Citizens for Responsibility in Ethics (CREW) filed a lawsuit demanding that DOGE answer its Freedom of Information Act (FOIA) requests. The U.S. District Court for the District of Columbia ordered DOGE to respond to discovery to help determine whether DOGE is an agency covered by FOIA. 

DOGE has now appealed those orders to the U.S. Supreme Court. DOGE is arguing courts may only rely on executive orders that establish part of the Executive Office of the President to determine whether DOGE — or any other government entity established by the executive branch — is subject to FOIA.

CLC has joined the case with an amicus (or friend-of-the-court) brief representing government transparency professors whose research, teaching and writing focus on information and transparency law.  

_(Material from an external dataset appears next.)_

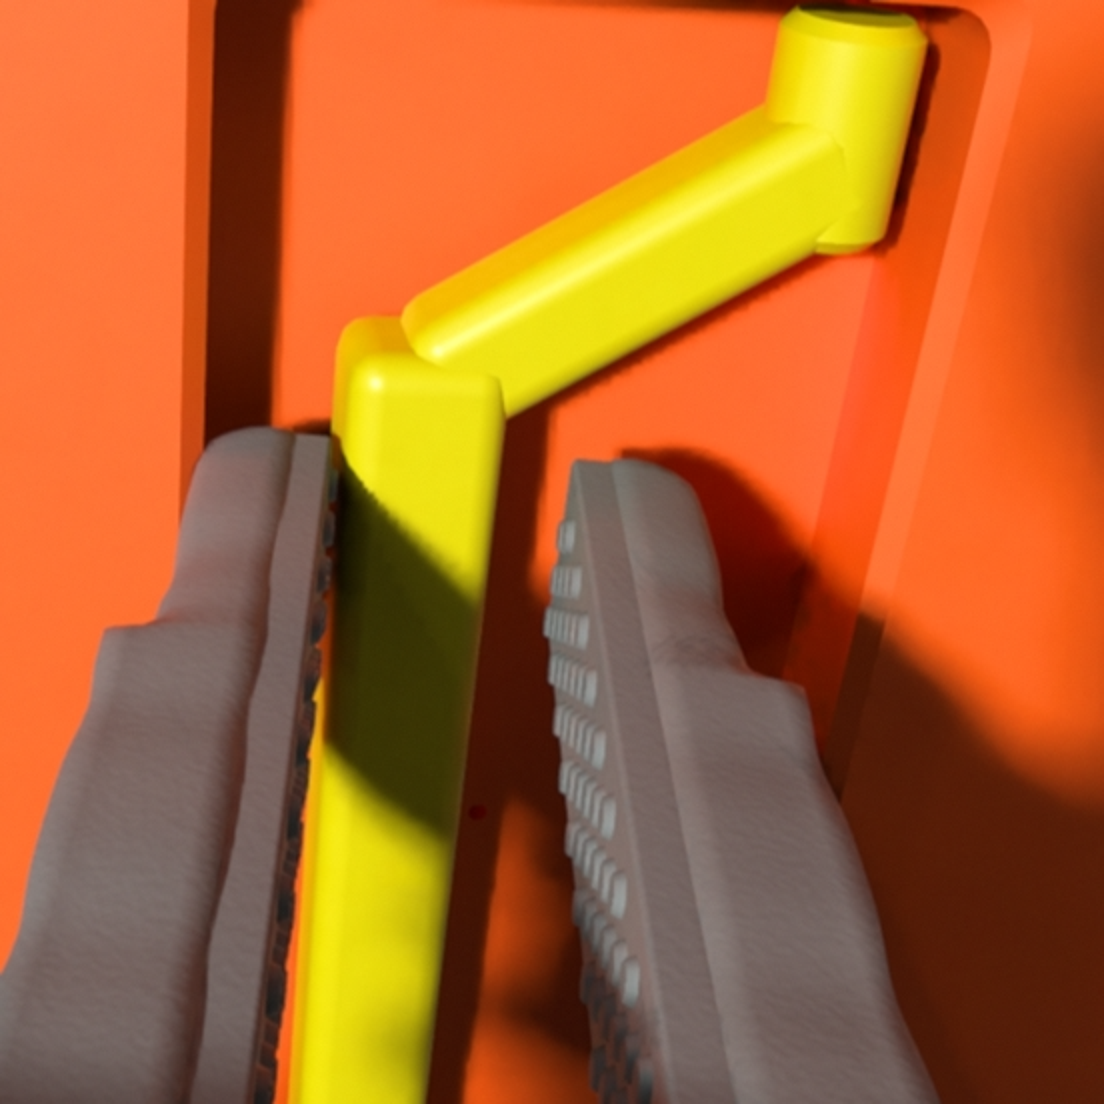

CLC’s brief argues that the history of FOIA does not require courts to simply accept the government’s assessment of what is or is not an agency for purposes of FOIA, and how adopting such a rule would permit the government to evade the public’s right to transparency.  

What’s At Stake?

The government cannot decide for itself if it’s subject to FOIA or not. A legal test like this would undermine the purpose of FOIA and other transparency laws.  

This transparency law has historically been applied on the basis of a government entity’s activities, not just on what the government says.  

Accepting the government’s interpretation would allow and incentivize presidents to create more entities similar to DOGE that can operate within a black box and avoid transparency laws.